So I'm unemployed again. So naturally, I took the new-found freedom of my day to kind of relish the fact that despite the fact that my bad attitude and I are so apparently unemployable, I have all day to do whatever the hell I want, and I don't have to smile and pretend I'm in a good mood for anybody anymore!
Yes my job search has commenced, yes I'm looking at being in the unemployment line for Christmas, and yes my ego has taken a little bit of a blow, but I'm not going to let that stop me!
WHY?
Because my bad attitude is tempered with a healthy dose of optimism. (The attitude is only as bad as I want it to be...)
And yes, I did say that my ego took a little bit of a blow. It's true, but allow me to explain.
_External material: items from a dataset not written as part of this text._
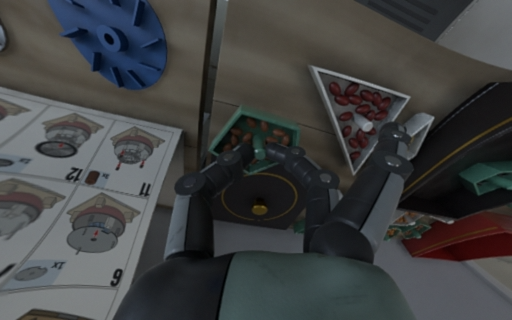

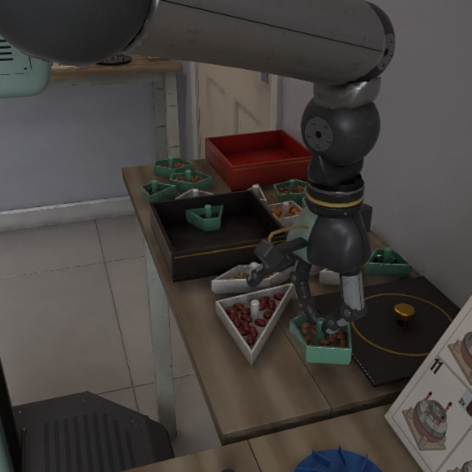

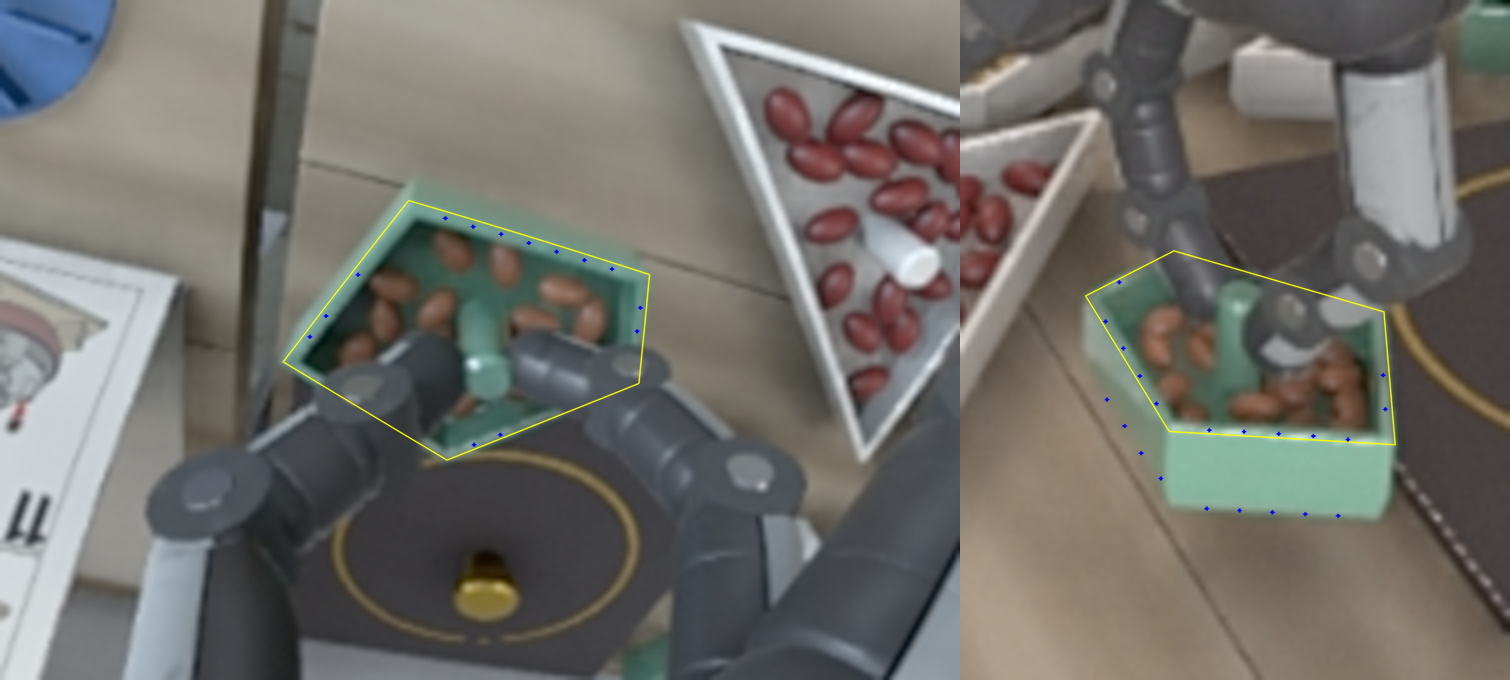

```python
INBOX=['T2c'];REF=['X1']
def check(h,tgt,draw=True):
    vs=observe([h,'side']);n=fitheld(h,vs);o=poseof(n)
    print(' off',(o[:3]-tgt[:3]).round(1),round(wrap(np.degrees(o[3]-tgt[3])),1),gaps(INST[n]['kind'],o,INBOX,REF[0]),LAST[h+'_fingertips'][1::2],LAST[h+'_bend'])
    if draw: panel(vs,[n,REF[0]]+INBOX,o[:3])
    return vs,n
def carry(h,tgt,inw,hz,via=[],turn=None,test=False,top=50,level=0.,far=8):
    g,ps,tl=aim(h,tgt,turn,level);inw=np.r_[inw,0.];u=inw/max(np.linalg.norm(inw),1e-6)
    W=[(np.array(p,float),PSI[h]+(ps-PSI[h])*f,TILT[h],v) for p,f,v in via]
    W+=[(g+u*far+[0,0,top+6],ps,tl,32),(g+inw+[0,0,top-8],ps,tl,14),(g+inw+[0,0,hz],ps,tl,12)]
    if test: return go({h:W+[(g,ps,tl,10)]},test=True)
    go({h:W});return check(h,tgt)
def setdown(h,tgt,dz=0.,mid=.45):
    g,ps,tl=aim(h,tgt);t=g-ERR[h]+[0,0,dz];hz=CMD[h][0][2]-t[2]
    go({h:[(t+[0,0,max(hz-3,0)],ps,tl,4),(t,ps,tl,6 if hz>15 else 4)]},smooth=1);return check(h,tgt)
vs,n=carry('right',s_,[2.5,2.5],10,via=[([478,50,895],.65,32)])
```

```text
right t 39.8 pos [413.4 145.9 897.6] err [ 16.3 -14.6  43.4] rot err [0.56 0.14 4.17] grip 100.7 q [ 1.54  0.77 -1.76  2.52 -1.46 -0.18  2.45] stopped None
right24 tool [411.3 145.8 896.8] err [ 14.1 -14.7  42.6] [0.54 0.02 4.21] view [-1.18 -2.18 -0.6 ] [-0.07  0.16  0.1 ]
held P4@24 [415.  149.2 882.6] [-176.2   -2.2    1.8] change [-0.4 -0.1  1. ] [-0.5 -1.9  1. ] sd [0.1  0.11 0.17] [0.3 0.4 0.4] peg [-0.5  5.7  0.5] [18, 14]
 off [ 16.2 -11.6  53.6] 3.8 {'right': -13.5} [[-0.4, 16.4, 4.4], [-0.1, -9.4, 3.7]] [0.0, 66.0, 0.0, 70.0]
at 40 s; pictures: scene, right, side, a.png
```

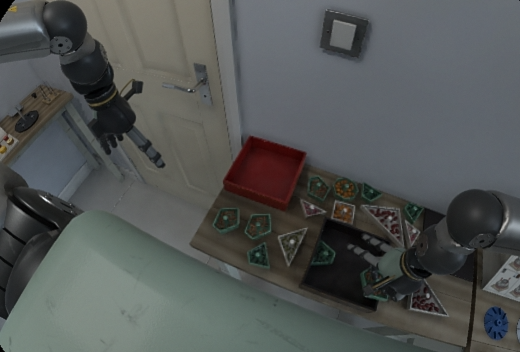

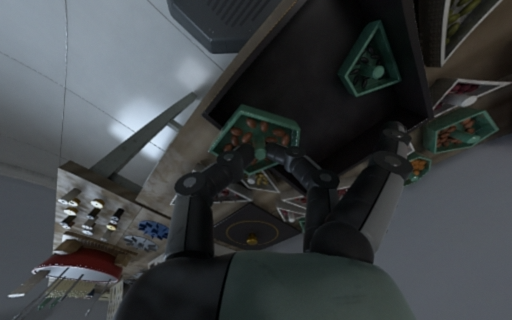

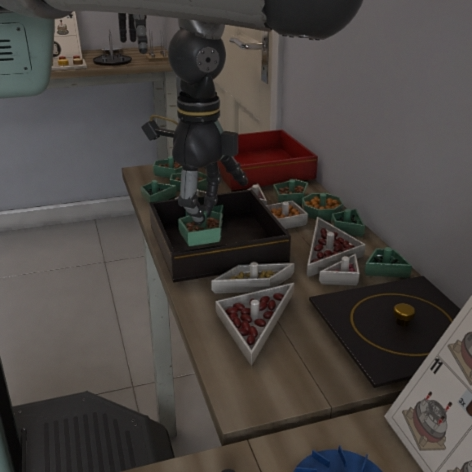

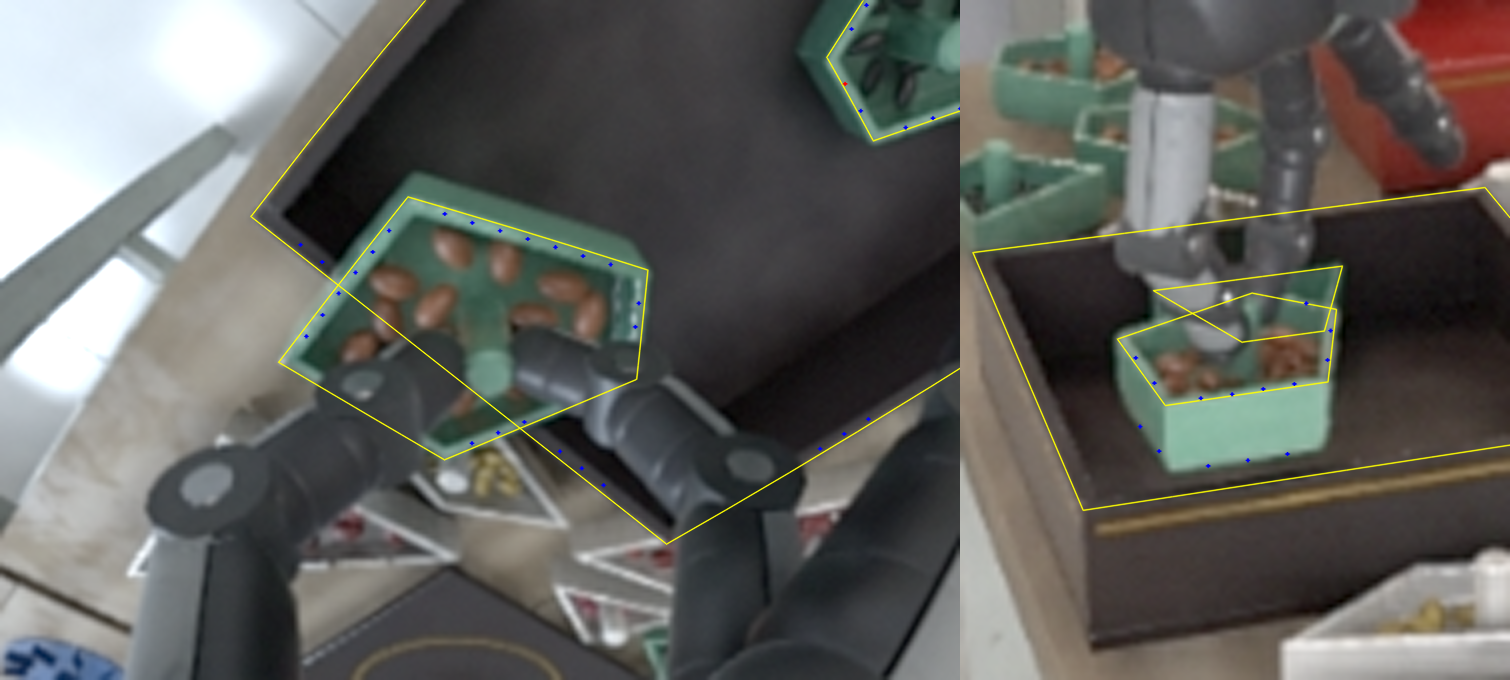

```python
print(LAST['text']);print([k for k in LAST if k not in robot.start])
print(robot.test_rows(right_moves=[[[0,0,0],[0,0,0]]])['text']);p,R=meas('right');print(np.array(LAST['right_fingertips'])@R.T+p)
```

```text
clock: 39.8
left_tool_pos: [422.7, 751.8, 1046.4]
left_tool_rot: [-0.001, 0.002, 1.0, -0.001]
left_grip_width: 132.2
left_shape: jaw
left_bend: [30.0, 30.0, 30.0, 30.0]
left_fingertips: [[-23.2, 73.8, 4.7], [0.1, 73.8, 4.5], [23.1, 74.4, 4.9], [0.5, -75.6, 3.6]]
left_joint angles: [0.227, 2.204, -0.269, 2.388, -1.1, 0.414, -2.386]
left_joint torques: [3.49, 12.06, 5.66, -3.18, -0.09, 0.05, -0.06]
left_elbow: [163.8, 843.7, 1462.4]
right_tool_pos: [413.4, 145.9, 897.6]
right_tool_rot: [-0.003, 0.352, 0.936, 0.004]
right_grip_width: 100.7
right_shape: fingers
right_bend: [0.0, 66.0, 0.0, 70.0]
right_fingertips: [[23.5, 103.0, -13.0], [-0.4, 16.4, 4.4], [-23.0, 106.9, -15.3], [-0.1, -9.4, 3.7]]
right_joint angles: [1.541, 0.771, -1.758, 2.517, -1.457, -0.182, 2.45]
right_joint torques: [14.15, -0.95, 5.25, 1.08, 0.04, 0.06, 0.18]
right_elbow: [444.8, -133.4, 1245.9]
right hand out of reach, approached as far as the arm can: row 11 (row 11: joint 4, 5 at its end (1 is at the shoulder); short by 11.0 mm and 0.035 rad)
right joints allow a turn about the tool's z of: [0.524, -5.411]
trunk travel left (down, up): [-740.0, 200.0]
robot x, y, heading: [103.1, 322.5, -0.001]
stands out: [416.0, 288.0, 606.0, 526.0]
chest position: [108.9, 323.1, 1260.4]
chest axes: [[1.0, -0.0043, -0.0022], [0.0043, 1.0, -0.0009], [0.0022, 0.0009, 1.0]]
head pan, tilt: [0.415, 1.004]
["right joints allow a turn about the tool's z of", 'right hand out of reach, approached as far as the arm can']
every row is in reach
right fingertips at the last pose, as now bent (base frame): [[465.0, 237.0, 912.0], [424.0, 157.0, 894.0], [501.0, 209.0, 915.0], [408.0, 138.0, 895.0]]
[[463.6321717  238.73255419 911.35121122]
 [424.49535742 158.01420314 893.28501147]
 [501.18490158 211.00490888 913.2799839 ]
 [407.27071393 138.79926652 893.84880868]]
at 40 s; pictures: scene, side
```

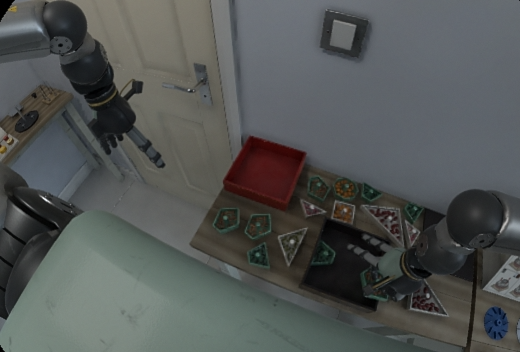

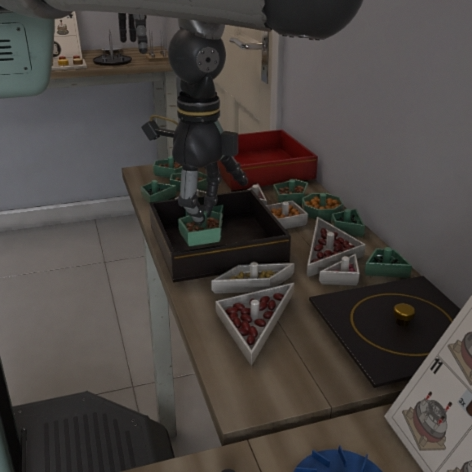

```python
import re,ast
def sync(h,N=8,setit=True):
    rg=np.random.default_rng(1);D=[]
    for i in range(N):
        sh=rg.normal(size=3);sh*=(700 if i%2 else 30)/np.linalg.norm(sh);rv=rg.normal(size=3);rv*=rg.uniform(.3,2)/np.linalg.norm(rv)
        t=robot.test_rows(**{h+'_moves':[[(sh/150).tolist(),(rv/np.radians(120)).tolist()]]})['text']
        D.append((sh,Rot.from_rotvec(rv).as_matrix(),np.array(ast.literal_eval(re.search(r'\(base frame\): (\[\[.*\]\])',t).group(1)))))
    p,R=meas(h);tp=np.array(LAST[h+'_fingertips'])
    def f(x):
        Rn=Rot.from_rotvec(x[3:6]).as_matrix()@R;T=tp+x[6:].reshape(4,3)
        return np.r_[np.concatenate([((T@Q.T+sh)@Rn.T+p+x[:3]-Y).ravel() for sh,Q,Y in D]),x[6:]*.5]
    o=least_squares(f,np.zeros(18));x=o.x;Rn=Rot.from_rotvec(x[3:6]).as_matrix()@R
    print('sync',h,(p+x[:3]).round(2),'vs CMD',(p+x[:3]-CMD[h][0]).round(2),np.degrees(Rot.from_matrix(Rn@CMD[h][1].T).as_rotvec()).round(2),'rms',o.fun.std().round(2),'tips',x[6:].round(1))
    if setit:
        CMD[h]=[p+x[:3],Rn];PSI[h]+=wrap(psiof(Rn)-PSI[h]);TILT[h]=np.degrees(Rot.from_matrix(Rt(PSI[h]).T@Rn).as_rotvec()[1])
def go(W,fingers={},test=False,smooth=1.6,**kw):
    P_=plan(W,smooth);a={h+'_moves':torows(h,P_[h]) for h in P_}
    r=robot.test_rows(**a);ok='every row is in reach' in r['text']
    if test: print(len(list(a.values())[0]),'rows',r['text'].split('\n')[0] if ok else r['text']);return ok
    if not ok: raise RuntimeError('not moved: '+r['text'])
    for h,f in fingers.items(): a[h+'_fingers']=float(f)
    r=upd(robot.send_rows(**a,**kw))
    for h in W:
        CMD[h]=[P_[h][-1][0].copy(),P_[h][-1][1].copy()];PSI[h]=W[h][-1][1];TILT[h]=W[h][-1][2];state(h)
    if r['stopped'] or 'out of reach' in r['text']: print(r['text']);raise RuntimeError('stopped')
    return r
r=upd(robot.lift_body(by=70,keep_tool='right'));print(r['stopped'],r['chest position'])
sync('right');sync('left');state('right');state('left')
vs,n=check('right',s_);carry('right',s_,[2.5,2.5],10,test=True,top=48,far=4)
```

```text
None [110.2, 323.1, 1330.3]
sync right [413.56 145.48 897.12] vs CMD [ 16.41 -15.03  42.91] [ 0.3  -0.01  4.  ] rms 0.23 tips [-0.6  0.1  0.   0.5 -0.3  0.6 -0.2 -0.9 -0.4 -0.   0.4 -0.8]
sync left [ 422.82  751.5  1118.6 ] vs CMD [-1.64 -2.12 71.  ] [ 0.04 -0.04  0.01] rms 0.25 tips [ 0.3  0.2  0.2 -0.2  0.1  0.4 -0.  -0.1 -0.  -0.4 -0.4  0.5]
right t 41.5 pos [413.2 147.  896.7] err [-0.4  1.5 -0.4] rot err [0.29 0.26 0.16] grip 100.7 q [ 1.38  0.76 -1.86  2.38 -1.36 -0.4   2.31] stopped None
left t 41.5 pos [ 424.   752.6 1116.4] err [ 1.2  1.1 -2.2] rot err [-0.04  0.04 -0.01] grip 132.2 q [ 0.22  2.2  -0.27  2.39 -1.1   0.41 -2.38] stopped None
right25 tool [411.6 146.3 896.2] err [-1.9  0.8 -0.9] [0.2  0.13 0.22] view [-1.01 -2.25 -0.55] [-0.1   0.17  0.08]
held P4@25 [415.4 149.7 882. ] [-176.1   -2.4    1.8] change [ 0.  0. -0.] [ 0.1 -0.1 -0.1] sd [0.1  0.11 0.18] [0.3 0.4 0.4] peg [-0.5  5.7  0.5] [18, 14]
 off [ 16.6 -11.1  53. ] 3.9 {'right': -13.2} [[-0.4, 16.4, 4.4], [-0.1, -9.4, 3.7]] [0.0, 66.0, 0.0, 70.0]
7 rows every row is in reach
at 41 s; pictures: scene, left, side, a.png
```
In the 9 years that I have been a contributing, employed, tax-paying member of society, (that means I was employed at the tender age of 15.) I have successfully managed to maintain my jobs with an astounding success rate. I was a lifeguard for 6 years. 6 bloody years! I worked as a retail sales associate for 6 months and I quit that job because my boss was an awful woman who did a lot to make my life hell, and I was still working as a lifeguard at the time, so I had something to fall back on. (Yeah, I had 2 jobs, and was in high school all at the same time!) I continued my lifeguarding well into college, and had another job working in the athletic department (in addition to taking 18 credit hours almost every semester). I also took a job working as an administrative assistant for a while, but I decided to go home for the summer, so I left that job too... When my lifeguarding days were done, I worked as a merchandiser for a flower company, and still had the athletic department job.
So as you can see, I'm a pretty damn hard worker. And I have always prided myself on being pretty damn good at whatever I decide to do.
The ego suffered a blow because after going 8.5 years without a single complaint, let alone a firing, I have been fired from my last 2 jobs... The bartending job I lost because I wanted to go home for my grandmother's FUNERAL, and my tanning job because I apparently have such an awful attitude.
After 9 years in the working world, being fired from two jobs in a row is an ego blow for anyone!
But don't worry about me! I know I'm still rad, and I'm not gonna let those fake-&-bake bitches get me down!!
I'll strike back at them when I use their real names in my tell-all book!
OH, I SO WIN AT LIFE!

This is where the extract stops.